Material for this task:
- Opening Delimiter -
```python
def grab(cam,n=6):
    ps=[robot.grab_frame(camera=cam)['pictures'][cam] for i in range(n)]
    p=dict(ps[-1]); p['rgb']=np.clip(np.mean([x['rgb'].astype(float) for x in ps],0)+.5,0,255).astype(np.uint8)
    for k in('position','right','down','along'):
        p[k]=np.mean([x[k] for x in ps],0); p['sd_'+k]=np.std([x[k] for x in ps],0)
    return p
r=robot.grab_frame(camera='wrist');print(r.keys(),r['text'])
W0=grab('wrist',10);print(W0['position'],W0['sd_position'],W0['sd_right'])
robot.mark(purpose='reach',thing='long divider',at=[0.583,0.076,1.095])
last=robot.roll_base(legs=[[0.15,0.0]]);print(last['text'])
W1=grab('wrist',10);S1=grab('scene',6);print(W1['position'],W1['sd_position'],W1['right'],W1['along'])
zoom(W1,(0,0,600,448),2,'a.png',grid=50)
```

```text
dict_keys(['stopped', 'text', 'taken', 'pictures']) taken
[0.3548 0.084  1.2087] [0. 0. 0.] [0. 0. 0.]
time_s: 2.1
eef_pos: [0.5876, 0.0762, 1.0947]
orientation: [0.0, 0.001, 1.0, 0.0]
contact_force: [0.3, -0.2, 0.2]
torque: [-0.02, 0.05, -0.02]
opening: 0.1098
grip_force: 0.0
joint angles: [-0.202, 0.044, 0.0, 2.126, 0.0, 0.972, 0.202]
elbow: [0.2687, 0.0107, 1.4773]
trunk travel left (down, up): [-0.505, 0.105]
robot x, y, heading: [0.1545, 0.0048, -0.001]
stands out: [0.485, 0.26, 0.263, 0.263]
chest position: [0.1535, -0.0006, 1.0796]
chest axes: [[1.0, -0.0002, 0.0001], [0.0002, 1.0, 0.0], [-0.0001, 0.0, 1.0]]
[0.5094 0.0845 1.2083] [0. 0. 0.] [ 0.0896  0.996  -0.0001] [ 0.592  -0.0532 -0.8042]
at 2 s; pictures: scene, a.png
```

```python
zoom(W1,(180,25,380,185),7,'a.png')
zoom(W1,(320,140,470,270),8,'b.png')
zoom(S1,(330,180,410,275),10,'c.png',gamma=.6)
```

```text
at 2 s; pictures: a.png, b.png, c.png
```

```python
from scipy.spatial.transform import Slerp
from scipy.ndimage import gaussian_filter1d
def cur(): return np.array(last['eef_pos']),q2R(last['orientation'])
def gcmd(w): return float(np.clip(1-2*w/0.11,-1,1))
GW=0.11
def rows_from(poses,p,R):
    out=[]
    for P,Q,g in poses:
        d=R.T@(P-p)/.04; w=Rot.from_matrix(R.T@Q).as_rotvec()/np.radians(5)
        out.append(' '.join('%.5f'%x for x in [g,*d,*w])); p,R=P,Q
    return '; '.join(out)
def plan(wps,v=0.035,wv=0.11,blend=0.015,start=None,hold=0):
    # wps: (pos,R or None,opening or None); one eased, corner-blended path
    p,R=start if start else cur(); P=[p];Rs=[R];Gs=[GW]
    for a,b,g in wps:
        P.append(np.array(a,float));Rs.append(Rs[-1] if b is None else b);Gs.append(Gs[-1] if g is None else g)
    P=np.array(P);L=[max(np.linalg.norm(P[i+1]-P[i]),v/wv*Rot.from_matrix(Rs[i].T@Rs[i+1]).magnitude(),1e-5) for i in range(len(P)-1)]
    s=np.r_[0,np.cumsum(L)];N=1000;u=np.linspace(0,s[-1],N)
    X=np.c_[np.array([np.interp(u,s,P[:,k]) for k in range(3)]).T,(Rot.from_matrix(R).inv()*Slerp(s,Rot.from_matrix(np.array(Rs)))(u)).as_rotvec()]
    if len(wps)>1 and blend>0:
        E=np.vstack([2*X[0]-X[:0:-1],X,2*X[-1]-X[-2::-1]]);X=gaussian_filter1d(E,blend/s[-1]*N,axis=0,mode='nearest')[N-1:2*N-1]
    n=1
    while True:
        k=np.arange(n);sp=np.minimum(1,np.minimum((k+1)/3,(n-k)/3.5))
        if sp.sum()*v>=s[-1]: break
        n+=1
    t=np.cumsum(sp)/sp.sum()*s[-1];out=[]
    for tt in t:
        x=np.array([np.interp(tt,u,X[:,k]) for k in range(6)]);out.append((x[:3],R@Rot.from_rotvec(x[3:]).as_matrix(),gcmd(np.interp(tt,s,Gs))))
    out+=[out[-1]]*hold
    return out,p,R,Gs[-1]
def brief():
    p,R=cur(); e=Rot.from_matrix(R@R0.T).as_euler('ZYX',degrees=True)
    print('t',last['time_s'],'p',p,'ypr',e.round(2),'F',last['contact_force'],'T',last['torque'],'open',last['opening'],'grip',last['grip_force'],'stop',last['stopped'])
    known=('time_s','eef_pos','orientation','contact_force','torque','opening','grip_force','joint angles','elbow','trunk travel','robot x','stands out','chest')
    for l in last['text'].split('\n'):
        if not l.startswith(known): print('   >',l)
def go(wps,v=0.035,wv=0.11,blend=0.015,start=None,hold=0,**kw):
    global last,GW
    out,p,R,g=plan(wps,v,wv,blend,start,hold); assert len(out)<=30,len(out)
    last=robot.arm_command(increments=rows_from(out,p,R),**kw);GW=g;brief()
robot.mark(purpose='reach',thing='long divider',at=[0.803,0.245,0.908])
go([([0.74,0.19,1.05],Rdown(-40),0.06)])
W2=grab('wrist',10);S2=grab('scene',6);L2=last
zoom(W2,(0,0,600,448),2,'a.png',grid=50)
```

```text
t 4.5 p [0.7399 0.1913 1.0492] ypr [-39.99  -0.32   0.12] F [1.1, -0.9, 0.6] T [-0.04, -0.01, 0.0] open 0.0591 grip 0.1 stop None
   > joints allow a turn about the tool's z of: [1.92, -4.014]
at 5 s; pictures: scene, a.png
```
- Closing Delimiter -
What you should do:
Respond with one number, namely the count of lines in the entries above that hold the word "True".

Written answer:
2